Così come, alla faccia della solidarietà, sopravvengono i temi di un altro film di successo, La zona (Rodrigo Plà, 2007), in cui i ricchi si sono ghettizzati per difendere le loro ricchezze dall’assalto dei poveri. Ma come è facile immaginare, e The purge ci basa molta parte della sua trama, non è dai poveri o dai violenti che viene l’attacco più grave, bensì dai vicini privilegiati e invidiosi. C’è tutta una parte di temi dell’opera che si presta a delle riflessioni di carattere sociale e sociologico: mi limito ad accennarle, anche per non raccontare troppo della trama del film: quanto siano reali le protezioni e le sicurezze di cui ci fidiamo, quanto siano vere e sentite le “convenzioni borghesi”, quanto sia giusta la solidarietà o l’utilitarismo, quanto siano utili le armi e la violenza anche difensiva, quanto conti la difesa della famiglia o dei sentimenti, quanto sia lecito arricchirsi anche lecitamente, quanto conti la difesa e quanto la scelta consapevole.
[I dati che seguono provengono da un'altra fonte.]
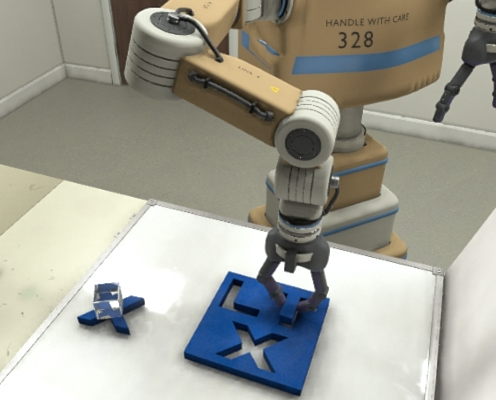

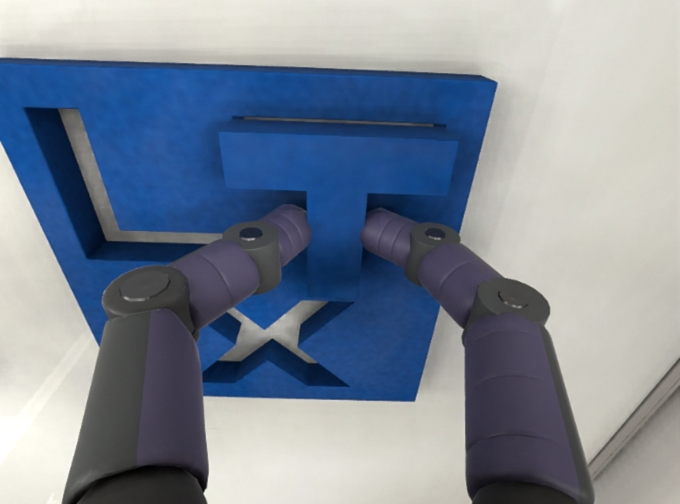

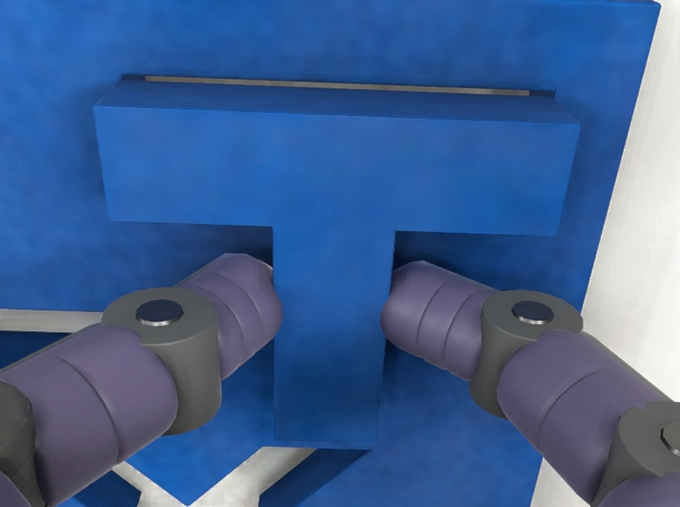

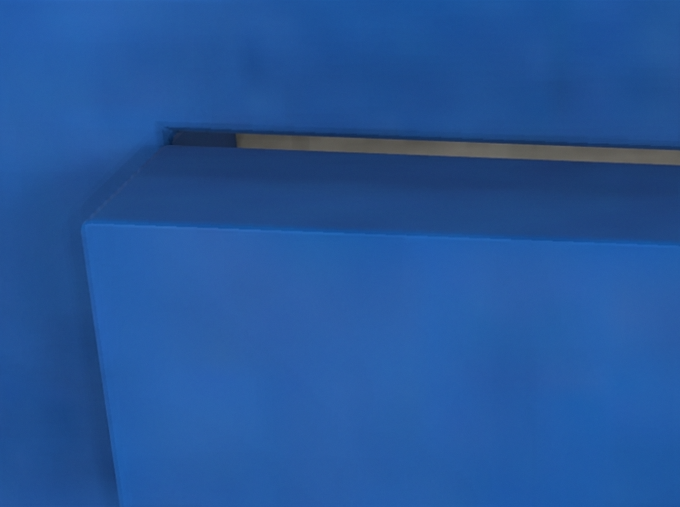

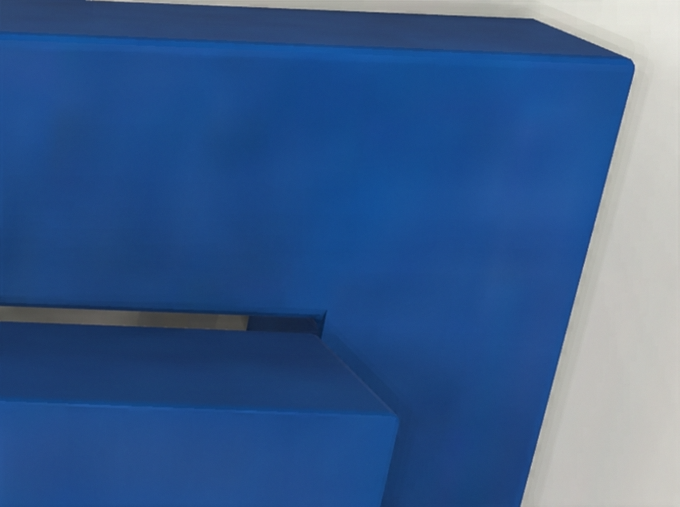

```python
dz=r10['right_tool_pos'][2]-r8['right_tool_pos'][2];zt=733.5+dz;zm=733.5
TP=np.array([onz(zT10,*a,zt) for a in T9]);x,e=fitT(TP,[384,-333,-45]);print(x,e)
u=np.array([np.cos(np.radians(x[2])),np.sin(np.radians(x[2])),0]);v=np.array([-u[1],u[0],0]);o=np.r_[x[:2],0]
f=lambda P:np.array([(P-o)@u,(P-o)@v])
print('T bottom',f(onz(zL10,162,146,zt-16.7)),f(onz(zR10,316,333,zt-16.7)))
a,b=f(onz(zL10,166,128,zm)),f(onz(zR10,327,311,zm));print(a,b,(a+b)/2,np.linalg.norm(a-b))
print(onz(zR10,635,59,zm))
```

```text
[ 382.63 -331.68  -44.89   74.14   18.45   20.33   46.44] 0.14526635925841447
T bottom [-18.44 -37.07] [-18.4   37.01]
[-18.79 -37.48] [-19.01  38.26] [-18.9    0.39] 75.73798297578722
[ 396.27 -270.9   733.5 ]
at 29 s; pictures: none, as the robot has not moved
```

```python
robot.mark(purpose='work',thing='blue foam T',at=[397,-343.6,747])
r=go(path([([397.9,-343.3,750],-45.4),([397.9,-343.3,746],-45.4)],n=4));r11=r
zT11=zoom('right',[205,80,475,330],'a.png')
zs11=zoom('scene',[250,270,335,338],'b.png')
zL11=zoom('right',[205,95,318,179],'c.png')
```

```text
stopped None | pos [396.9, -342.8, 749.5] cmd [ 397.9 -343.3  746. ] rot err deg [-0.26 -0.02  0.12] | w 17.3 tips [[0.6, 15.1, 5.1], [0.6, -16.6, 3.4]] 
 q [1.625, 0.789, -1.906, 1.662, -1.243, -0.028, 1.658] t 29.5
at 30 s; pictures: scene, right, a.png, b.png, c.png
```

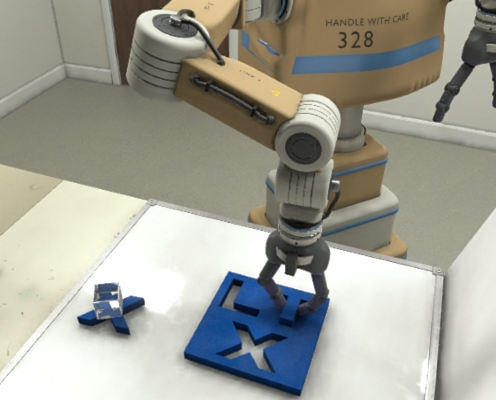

C'è, infine, un ultimo rimando fra The purge e il cinema dotto. Il più inquietante, perché il riferimento ripetuto fa temere che l'uso non sia limitato alla sola finzione. In una fase di The purge c'è la necessità di ridurre un prigioniero all'impotenza e il suggerimento è quello di premere sulle sue ferite, in modo da provocargli un dolore così atroce da fiaccarne le resistenze. Questa pratica di tortura era già stata citata in un altro film, molto più realistico: era Nella valle di Elah (In the valley of Elah, di Paul Haggis 2007) dove uno sconcertato Tommy Lee Jones viene a sapere che il figlio era stato soprannominato “il dottore” perché era solito praticare questo tipo di atrocità ai prigionieri nemici, durante l'intervento americano in Iraq contro Saddam Hussein.
C'è una sola frase da dire, ed è la stessa che dice la protagonista di The purge sul finale del film: «Basta! Da questo momento nessuno uccide più nessuno». Alla faccia di tutte le chiacchiere sulla funzione benefica dello sfogo degli istinti repressi.